Marla and I felt very lucky to have secured a rental a car, it was a nearly new Jeep Cherokee, we started driving West without a clear plan to start. As it turned out, Marla had a family wedding she was planning to go to in Nebraska after our meetings that week. We talked about it, and I said, “well, we might as well head there, I will drop you off in Omaha and continue west until planes start flying again and will catch a ride home from there”. It is around 1100 miles from Arlington to Omaha, it took us a couple days driving to get there. I think Marla was ready to be done with me after that trip. I was happy enough to continue the journey home alone. We had some fun along the way chatting about things and getting to know each other, but that was a long and unplanned road trip for two people who didn’t know each other very well. We ended up becoming pretty close colleagues after that trip. We definitely had some laughs after it was all over.
After dropping Marla off in Omaha, I ended up driving toward Wyoming. I learned that Nebraska is a VERY long state. The I80 portion of Nebraska is 455.27 Miles long. It boasts 25 rest areas, 82 interchanges, and One scenic overlook. Driving that distance alone through the hundreds of miles of farmlands with nothing more than a radio that was airing constant talk of the terrorist attacks was very depressing and isolating. I started to regret my attempt to drive home and wished that I had just stayed in Washington until flights started going again. But I was too far gone on the journey by that time.

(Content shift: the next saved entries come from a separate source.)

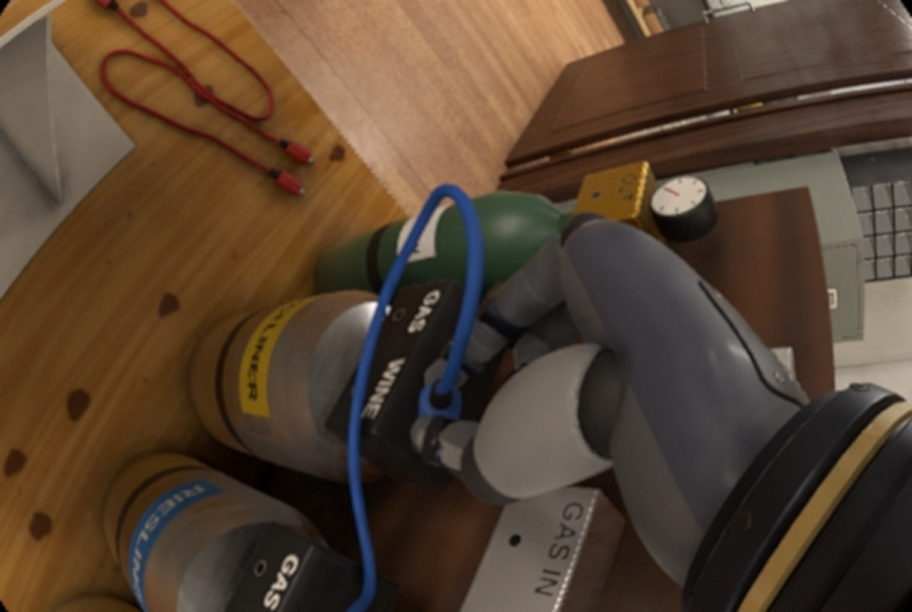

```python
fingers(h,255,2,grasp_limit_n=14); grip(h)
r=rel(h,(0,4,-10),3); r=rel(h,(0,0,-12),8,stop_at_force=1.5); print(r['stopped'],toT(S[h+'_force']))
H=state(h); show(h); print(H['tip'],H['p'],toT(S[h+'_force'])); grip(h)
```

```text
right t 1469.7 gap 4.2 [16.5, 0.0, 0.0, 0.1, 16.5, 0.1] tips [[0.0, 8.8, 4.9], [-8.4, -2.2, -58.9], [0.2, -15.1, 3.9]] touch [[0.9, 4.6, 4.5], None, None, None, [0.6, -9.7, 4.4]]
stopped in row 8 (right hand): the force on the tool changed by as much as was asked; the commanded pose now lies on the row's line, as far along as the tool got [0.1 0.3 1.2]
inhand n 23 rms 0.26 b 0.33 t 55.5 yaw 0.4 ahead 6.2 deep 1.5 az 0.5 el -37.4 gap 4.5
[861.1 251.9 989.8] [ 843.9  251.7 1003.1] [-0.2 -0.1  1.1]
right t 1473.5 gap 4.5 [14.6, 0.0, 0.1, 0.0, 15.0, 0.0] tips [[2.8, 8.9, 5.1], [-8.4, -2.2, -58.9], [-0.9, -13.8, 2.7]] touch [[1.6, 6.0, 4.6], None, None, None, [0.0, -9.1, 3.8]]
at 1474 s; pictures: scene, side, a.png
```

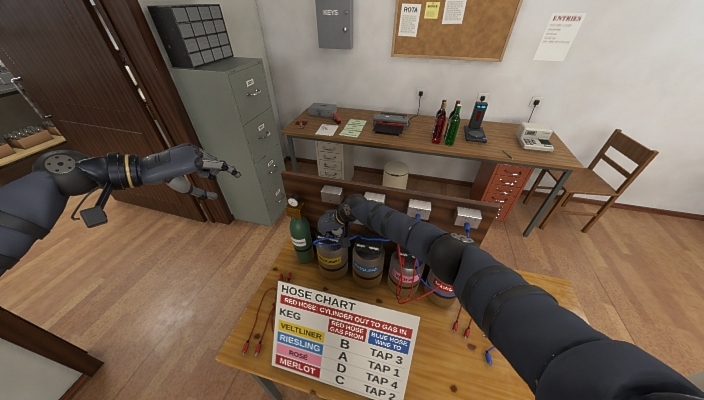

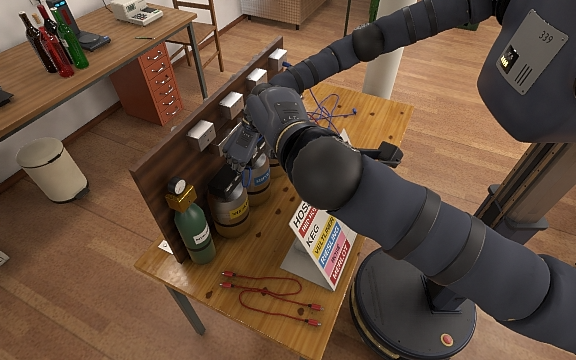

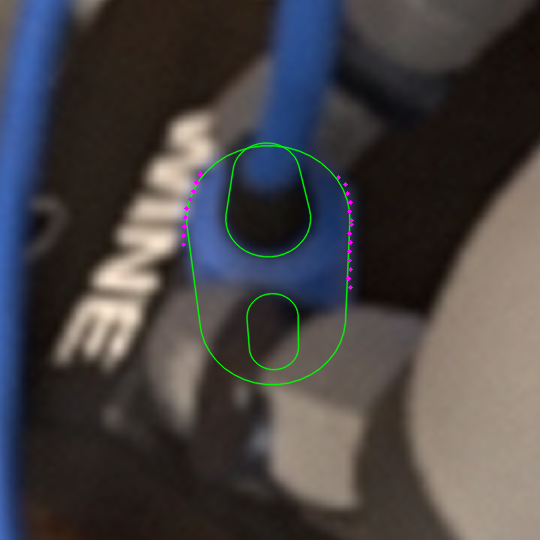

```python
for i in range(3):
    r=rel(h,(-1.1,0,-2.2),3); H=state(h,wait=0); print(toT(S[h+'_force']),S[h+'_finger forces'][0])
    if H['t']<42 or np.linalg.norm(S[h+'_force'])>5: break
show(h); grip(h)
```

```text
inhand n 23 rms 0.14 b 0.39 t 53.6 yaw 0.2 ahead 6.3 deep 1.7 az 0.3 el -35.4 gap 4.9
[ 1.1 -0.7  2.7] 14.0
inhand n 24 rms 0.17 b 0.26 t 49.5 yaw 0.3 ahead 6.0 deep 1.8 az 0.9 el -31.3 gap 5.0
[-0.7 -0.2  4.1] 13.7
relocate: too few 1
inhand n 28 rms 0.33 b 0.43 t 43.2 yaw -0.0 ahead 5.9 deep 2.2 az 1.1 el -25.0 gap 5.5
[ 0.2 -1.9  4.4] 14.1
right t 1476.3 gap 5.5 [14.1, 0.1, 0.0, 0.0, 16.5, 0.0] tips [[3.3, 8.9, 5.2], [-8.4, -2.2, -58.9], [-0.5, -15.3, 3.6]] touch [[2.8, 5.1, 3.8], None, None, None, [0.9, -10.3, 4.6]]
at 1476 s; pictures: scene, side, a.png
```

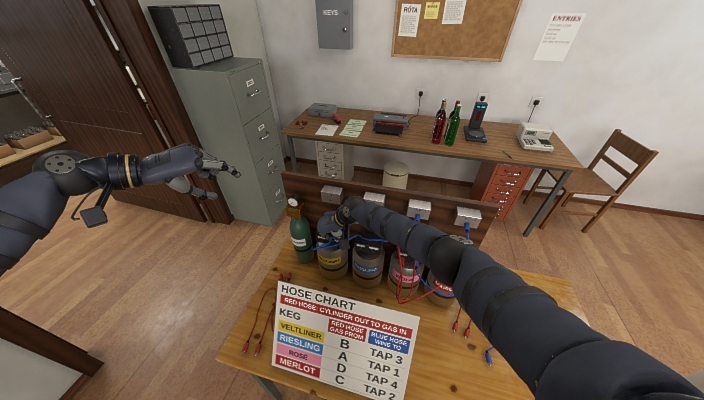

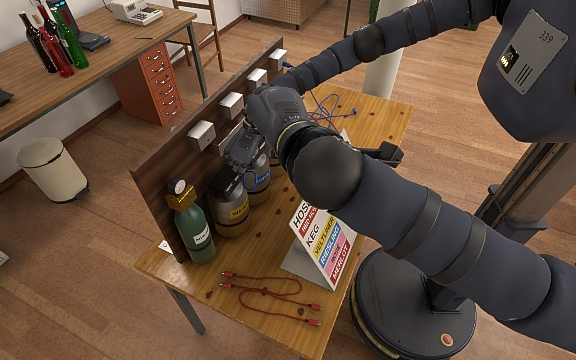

It is hard to imagine now, but the 9/11 attacks actually happened before the advent of the iPod – which wasn’t launched until October of that same year in 2001. So we didn’t have smartphones, Facebook, Twitter or any other technology during that time to keep us both connected and distracted about the events of the day. I think if we had all of those things back in 2001 it is probably more likely that 9/11 may have never even happened. Or, quite possible that much more of it could have been thwarted. The speed at which information now travels and the connectedness of people make it more likely that somebody may have found out about the attacks before they happened and authorities might have been able to stop it. Certain it may have been possible for people flying on the planes to get messages about what was happening and more fully rebel against the terrorists. We, of course, will never really know if it could have made a difference, but it certainly seems plausible. It is hard to even conceive of major geopolitical events like this happening prior to social media and access to always-on broadband connections. Thinking back to my trip across the United States starting the day of 9/11 is like going back to a time that I can barely explain to my children. The changes in the way we react, communicate, exchange ideas are completely different now.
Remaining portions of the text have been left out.